The tag read ‘Zubaz.’
I had never heard of Zubaz. I had never seen Zubaz. No I knew had. They appeared to be some type pf pants but looked absolutely ridiculous. These things were comically large, big enough for me and a friend, and frankly painful to look at. What happened? My California Aunt’s Christmas present, an epic fail? It couldn’t be!
Later that day my family was in the midst of the obligatory ‘thank you’ phone calls to everyone who had bought us presents. My sister, was thrilled with the hot-pink leggings my Aunt bought for her, untwisted herself from the 22 foot long phone cord and handed me the receiver. My California Aunt was on the other end.
“Do you like the Zubaz?”
“Um, I guess.”
“Everyone out here’s wearing them. It’s the latest craze!”
“Really?”
“Yeah. You can’t turn around without seeing someone wearing Zubaz.”
We shared the standard pleasantries and hung up the phone. I didn’t believe her. I couldn’t. These things looked terrible.
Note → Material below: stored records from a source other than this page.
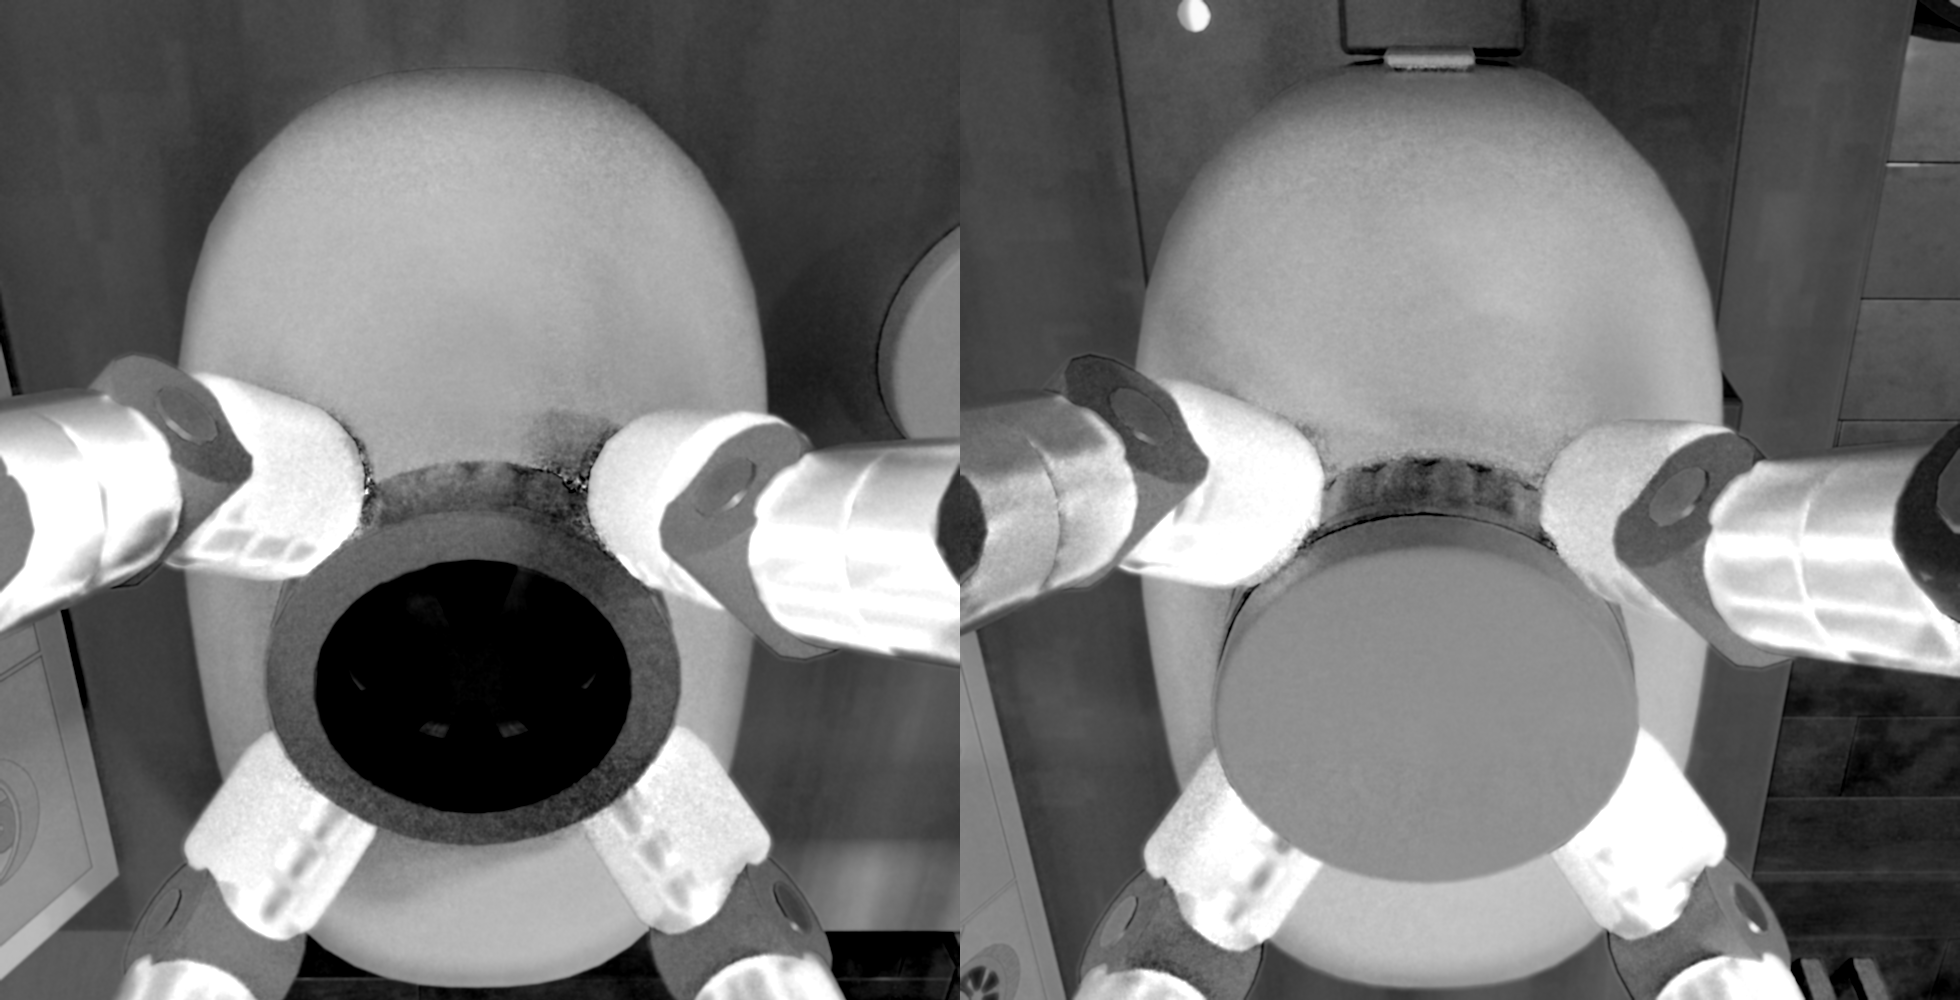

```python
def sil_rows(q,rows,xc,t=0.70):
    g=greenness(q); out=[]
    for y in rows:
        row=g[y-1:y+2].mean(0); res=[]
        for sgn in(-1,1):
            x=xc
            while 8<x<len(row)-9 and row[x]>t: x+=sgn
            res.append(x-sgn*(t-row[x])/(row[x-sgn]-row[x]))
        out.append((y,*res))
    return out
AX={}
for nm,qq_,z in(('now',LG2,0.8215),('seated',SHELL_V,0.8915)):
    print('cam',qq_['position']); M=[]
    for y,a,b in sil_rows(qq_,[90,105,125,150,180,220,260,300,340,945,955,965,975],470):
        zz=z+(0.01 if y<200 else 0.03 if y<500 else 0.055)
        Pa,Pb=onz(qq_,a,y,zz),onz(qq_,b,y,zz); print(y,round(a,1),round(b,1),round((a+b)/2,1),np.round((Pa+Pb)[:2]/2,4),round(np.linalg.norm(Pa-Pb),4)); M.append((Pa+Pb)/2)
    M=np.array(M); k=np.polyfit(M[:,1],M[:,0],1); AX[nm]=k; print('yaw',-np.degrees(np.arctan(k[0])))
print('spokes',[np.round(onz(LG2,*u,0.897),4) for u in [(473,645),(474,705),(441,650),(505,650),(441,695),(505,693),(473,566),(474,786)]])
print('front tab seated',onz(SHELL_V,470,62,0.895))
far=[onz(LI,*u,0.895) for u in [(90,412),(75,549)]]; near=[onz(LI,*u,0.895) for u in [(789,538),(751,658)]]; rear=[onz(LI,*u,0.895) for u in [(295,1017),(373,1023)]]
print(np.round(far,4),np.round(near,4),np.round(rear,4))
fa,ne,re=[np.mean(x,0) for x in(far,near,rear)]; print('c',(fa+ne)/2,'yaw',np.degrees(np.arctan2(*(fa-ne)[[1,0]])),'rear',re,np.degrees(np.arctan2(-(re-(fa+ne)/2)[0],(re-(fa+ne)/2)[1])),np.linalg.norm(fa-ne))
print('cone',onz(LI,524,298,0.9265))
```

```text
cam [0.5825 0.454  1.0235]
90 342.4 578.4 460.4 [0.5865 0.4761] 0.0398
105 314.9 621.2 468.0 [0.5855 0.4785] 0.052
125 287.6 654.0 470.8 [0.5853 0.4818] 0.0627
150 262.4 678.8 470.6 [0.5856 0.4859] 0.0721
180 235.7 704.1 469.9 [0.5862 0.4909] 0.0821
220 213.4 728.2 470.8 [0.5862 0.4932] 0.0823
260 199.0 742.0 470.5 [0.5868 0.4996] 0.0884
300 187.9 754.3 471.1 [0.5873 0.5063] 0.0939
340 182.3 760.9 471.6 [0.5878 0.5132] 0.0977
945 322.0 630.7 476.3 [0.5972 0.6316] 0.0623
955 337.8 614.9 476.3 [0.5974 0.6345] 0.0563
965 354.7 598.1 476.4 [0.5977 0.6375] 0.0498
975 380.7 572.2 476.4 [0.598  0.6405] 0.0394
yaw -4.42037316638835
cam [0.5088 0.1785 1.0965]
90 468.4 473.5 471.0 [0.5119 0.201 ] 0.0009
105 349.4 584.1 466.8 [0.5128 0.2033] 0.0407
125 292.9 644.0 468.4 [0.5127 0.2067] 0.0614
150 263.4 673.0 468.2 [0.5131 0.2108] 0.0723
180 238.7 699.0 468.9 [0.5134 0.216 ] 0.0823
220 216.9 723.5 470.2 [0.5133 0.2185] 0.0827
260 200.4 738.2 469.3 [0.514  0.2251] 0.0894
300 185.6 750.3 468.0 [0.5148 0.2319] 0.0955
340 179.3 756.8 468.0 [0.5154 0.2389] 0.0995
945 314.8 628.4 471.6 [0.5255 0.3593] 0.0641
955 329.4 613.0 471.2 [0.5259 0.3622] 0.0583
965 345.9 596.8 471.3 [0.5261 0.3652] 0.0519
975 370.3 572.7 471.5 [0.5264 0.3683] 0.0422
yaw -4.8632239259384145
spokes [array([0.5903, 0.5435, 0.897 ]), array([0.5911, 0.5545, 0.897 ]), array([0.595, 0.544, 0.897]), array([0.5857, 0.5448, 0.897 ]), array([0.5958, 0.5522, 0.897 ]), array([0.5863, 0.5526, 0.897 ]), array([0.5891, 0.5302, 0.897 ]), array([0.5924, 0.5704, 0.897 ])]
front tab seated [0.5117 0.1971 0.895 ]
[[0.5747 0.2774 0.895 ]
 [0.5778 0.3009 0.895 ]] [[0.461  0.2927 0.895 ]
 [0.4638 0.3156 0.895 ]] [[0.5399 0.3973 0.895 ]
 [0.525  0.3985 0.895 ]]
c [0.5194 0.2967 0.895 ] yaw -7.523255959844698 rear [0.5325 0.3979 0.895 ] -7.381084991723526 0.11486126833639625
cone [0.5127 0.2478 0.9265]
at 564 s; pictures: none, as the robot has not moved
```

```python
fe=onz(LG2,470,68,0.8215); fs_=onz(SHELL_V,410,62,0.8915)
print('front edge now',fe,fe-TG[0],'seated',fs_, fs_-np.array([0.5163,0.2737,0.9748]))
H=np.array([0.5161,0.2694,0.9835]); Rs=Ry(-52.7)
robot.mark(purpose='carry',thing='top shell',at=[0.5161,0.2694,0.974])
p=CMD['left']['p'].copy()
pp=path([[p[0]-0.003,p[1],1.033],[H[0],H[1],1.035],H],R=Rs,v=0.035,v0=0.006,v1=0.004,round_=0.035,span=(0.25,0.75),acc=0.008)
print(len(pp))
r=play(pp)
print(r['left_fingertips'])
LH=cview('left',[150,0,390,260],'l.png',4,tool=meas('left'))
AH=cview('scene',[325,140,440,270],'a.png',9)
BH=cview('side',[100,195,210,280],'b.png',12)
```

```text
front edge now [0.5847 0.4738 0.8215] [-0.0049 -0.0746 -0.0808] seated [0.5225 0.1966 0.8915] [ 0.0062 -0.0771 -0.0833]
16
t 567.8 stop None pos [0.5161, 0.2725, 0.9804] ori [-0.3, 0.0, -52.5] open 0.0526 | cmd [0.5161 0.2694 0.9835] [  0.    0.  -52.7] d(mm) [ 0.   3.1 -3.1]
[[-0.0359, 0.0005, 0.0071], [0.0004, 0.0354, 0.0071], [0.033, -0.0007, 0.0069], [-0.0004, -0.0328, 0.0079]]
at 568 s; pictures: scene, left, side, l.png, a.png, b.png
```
My mom washed them and cut the tag off as if they were going into the regular school rotation.
That was not happening. Not on my watch. I stuffed them into a box in the back of my closet and went on with my life. Back at school, I made no mention of them in the ‘what did you get for Christmas’ conversations.
Then one day my world was turned upside down. I overheard someone in my class say ‘I’m saving up my money for a pair of Zubaz.’ I was stunned. As casually as possible I joined the conversation. Not having cable tv at home I was a bit out of the loop when it came to rock stars, athletes and the like.
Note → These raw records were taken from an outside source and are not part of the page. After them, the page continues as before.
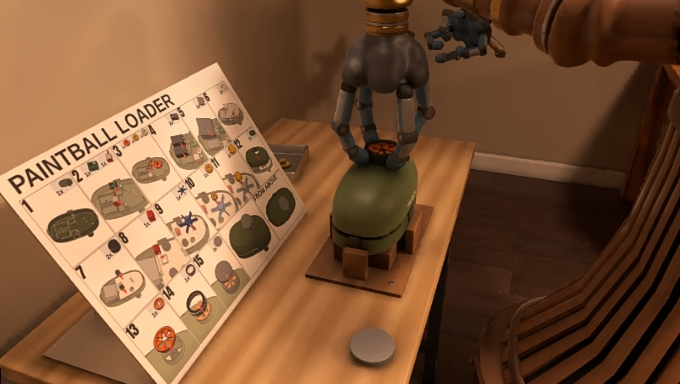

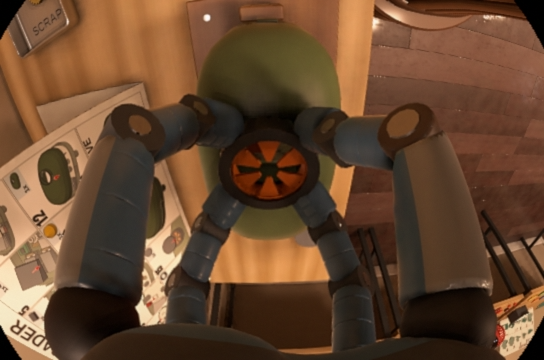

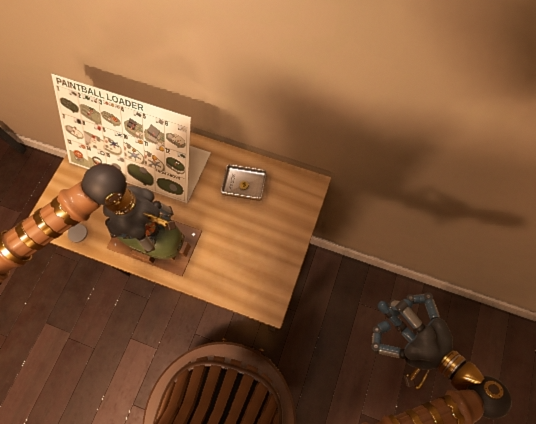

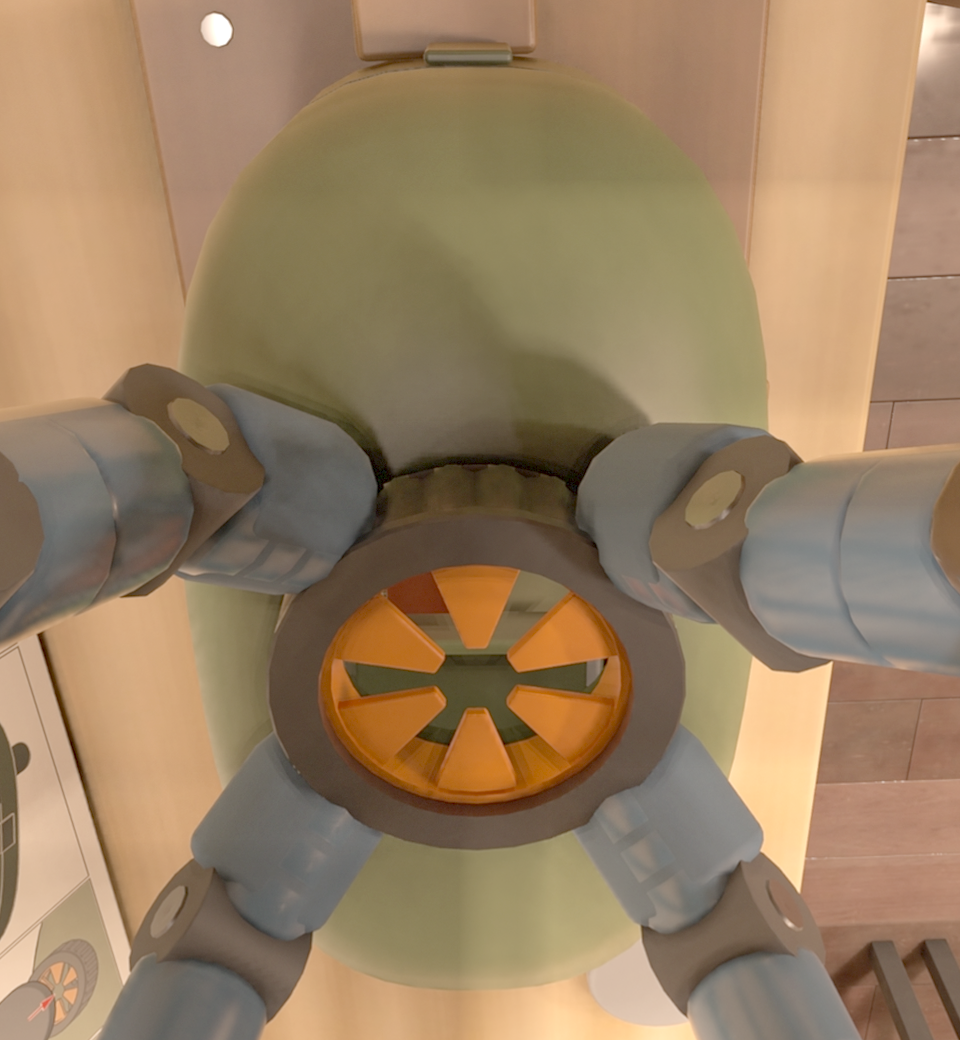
‘I want to get Legion of Doom Zubaz.’
‘I want to get Chicago Bears Zubaz.’
‘I want to get Hammer Zubaz.'
I couldn’t believe my ears. Excitement, regret and the realization that I had a treasure tucked away in my closet all built up inside me. I sprinted from the bus stop to my house, tore through my closet and found the hidden gem.
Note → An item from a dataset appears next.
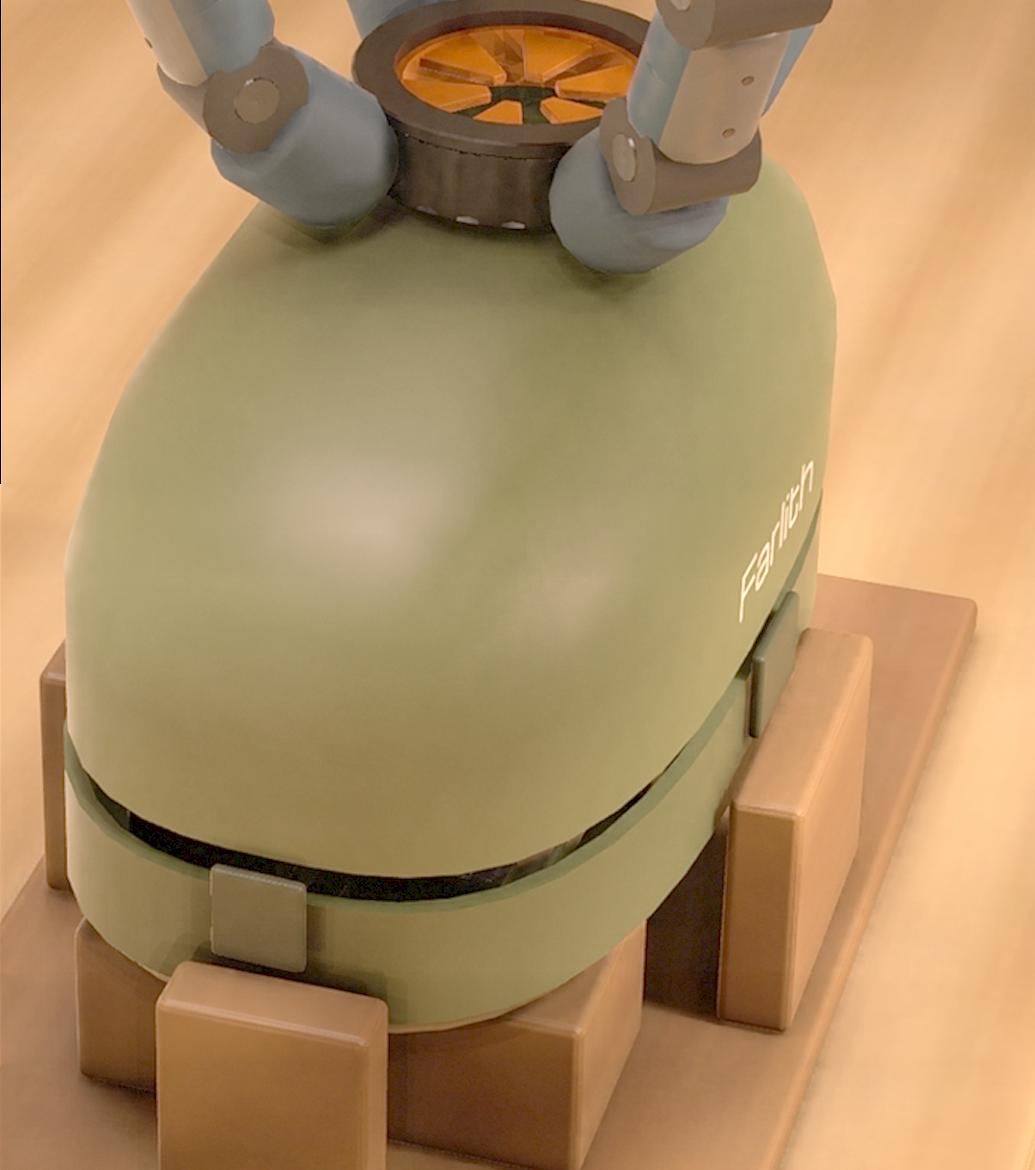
The next day at school I was rockin the bright teal and striped Christmas present I had hidden for over a month. Everyone was impressed and jealous. Everyone wanted to know where I got them – you couldn’t find any yet in Minnesota.
“Oh these? I’ve had these for a while. Just haven’t worn them to school because I didn’t think you were ready for something so rad…’
I’m not going to pretend this post is anything other than it is. It is an invitation to you to return to church. Most everyone in our area has had some exposure to Jesus. Most everyone has celebrated his birth every year for decades. But so many have tucked the gift of a savior away in their closets because they just didn’t think Christianity was cool, useful or relevant.
But maybe you just weren’t ready. Maybe it was lost on you at the time because of where you were in life or because of your age. But tucked away in your closet is an incredibly relevant God who longs to know you and be your friend. He has insight into your life right now. He has meaning and purpose for you right now.
You might have it all, or you might have nothing. Your life might be cruising along just the way you always imagined, or it might be off the tracks entirely. Regardless, that feeling you have of lacking something or of needing something more is the gift that you have tucked away in your closet. The gift that was perfect, just what you needed even when you didn’t know it.